Pfizer Points: If you were a fan of our somewhat effective COVID-19 vaccine, you’re going to love Pfizer Points. Save big money with Big Pharma where for every COVID-19 vaccine you get, you’ll receive five Pfizer Points. And there’s no limit to how many times you can get jabbed, so pull your sleeves up and cash in. As well as purchasing our other Pfizer products like ChapStick and Advil to earn you points, those who reach 10,000 points can redeem for a magic, non-FDA approved pill that will make you live forever.
Lockheed Martin Rewards: Unarmed civilians, now’s your chance to get your hands on something deadly an uneducated 18-year-old already has with Lockheed Martin Rewards. Bullets and points are flying with this program; when you purchase nine $50 million drones, you’ll get the tenth drone free. Fight for your freedom and deals with our unbeatable reward system.
Tinder Rewards: Our dating app that’s designed to never be deleted is now offering rewards to people who are trying to fill a void! The more bad matches you get, the better! For every dick pic, you get ten points. Match with your second cousin? Twenty. Get murdered by your match? Fifty. If you redeem enough points, we’ll let you delete the app and end your suffering.
Smith Funeral Homes Points: At our national funeral home chain, our new rewards system is going to have people dying to be a part of it. Everyone knows the hardest part of losing someone you love is not that they’re dead, it’s where you’re going to have their funeral. We’re encouraging people to bring their corpses for points! For every funeral you have with Smith, you’ll get 25 points. The more funerals you have, the more fun! When you reach Gold Status, we’ll kill you and throw a funeral for free in your honor!
Marlboro Rewards: The fun doesn’t stop when you lose your first tooth due to tobacco-related tooth decay! For every lung transplant you get, we’re offering you 5,000 points, which can be cashed in to buy five packs of cigarettes! Want more daily rewards? We got you. For every hacking cough you let loose, add ten points to your total. That’s 1.5x as many as our competitor, the Camel Rewards program! And don’t forget about our Sharing is Caring referral program! Every time you let someone bum a Marlboro off you, you’ll get 1,000 points! Double that if it’s a person’s first cigarette ever. Triple it if they’re a child!
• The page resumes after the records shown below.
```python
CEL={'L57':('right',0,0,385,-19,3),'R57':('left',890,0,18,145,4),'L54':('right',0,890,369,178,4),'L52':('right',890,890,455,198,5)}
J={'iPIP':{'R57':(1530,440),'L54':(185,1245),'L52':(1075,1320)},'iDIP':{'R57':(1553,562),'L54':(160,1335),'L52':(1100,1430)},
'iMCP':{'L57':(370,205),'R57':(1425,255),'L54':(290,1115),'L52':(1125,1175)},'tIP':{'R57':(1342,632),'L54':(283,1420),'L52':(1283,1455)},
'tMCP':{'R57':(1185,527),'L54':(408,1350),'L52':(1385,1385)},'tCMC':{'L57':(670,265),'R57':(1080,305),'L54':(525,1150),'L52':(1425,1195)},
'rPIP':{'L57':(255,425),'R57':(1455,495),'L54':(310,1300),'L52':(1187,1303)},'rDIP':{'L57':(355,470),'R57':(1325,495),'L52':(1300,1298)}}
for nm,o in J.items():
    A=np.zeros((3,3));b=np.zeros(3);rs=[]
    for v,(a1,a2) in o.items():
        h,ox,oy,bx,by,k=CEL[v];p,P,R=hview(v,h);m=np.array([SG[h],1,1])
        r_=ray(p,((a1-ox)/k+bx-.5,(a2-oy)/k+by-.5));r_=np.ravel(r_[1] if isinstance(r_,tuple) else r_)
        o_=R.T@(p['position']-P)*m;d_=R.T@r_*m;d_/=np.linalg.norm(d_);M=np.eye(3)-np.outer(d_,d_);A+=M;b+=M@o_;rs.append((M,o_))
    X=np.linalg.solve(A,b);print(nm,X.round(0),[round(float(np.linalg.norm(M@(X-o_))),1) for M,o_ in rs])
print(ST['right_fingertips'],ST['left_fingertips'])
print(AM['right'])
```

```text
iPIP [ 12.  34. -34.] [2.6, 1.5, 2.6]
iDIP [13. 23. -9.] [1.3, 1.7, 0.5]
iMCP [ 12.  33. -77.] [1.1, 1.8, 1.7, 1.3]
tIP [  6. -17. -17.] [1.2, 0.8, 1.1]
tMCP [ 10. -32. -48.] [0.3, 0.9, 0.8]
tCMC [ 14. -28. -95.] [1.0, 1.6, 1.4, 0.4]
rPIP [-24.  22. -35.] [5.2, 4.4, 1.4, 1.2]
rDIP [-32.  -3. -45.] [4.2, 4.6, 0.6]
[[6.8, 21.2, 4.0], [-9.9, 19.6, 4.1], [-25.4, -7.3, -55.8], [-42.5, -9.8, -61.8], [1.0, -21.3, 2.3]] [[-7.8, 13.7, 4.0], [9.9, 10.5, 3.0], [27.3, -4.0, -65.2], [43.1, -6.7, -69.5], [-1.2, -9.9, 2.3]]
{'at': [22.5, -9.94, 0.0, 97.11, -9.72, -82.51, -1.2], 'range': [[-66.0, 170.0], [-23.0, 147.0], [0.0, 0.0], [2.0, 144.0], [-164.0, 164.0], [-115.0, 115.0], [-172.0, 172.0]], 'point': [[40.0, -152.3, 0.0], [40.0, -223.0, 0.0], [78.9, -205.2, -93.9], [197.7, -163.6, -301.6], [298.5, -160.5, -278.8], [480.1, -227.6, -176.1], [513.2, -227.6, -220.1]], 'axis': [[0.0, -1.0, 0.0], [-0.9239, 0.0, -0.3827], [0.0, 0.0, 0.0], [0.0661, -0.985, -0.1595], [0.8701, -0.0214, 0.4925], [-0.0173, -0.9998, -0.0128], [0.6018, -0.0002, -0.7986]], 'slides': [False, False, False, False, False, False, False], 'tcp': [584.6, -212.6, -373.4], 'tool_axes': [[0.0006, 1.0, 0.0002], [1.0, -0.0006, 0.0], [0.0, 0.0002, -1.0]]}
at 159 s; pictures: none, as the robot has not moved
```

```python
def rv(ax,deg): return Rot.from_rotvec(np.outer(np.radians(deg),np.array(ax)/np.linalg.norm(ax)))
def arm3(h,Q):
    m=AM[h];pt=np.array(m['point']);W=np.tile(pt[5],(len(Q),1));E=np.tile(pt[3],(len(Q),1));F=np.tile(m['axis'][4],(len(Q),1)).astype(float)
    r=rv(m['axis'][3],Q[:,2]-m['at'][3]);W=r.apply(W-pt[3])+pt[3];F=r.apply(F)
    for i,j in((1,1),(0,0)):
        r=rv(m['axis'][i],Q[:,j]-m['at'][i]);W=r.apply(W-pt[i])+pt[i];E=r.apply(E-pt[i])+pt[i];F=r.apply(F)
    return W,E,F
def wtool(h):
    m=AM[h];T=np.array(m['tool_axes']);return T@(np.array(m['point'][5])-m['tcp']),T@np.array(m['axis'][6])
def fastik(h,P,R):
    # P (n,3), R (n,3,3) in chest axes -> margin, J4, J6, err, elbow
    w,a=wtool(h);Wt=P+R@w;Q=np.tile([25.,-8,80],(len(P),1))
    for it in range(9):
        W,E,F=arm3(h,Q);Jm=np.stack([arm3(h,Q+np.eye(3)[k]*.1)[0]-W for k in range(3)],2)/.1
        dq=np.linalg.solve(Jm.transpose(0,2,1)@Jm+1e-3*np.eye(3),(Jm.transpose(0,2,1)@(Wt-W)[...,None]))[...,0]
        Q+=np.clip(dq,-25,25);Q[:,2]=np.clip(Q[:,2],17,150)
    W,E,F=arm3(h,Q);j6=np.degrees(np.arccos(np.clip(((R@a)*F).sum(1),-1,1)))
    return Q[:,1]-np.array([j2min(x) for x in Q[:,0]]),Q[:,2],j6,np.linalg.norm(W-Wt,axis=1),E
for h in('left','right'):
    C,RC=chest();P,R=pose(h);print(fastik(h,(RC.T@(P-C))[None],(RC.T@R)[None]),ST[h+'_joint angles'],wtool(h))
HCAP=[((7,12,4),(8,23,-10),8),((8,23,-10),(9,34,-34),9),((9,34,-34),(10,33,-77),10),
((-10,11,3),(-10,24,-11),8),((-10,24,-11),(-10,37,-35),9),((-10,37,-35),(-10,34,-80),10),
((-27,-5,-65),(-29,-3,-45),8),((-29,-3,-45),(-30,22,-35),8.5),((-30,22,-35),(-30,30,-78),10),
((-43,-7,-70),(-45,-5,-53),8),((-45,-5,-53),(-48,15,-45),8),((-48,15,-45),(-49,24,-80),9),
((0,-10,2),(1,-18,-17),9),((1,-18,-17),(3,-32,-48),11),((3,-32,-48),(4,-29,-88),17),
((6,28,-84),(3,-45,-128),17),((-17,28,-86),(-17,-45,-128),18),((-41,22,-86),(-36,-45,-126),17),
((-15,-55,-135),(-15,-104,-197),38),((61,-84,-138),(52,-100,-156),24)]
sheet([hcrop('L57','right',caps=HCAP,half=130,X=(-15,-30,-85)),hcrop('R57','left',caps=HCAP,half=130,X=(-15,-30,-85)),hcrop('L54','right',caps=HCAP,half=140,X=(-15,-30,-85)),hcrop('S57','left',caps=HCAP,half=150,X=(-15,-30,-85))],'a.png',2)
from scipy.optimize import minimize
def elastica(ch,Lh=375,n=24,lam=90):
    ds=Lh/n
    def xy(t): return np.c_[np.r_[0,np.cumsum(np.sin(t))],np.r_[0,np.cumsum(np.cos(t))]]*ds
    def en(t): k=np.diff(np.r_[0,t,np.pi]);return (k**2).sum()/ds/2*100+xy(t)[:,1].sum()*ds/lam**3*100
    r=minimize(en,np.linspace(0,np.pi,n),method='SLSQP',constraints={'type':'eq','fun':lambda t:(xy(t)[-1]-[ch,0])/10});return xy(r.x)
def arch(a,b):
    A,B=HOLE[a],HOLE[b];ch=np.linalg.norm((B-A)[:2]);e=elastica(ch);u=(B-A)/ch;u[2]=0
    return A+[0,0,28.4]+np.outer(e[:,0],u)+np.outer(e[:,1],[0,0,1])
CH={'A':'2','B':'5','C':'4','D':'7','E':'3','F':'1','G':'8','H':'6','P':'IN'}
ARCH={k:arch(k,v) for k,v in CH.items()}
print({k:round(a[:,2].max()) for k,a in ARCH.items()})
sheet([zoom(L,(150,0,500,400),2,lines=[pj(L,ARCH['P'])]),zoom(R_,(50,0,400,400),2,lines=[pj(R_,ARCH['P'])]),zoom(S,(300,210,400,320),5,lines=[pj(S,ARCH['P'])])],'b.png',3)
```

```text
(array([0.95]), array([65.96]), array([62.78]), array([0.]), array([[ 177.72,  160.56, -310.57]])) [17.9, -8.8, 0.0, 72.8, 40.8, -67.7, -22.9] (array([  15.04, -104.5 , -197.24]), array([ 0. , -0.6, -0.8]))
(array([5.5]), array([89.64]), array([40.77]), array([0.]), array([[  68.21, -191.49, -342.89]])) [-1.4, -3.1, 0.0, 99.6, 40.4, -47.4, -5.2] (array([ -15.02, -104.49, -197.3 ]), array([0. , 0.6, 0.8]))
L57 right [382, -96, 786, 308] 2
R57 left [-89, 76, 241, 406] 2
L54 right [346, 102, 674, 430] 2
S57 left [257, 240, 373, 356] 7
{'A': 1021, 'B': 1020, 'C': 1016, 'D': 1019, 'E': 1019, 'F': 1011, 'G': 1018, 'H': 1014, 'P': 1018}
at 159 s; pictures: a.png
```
Calculator App Rewards: 5 x 10 x 7 = BIG REWARDS FOR YOU! Whether you’re calculating the tip you should leave at a restaurant, or splitting utilities with your roommates, we want to GIVE BACK in a BIG WAY. For every equation you type into the calculator app, we’ll give you the answer! You don’t have to be a big nerd to enjoy big rewards! And the best part is, at the end of each month, we’ll email you a list of all the calculations you made in an attached Excel document! We’re a little broke over here at Calculator App Rewards, but join today and get the power of knowledge! Please!
Walgreens Laxative Tablets Rewards: You probably don’t even recognize our brand, but we’re the over-the-counter laxatives you got in a serious stitch that one time you ate too much cheese. And no, our rewards are not a part of the overall Walgreens Rewards program, it’s just the Walgreens-branded laxatives specifically. Anywho, we thought, hey, maybe you’d like to try us out again? For every package of us you buy, we’ll promise you you’ll shit it all out! And… and, for every time you defecate to the point you’re in pain (which is what we promise), we’ll offer you five Poop Points! For every 100 Poop Points you collect, you’ll receive another package of us and an IBS diagnosis!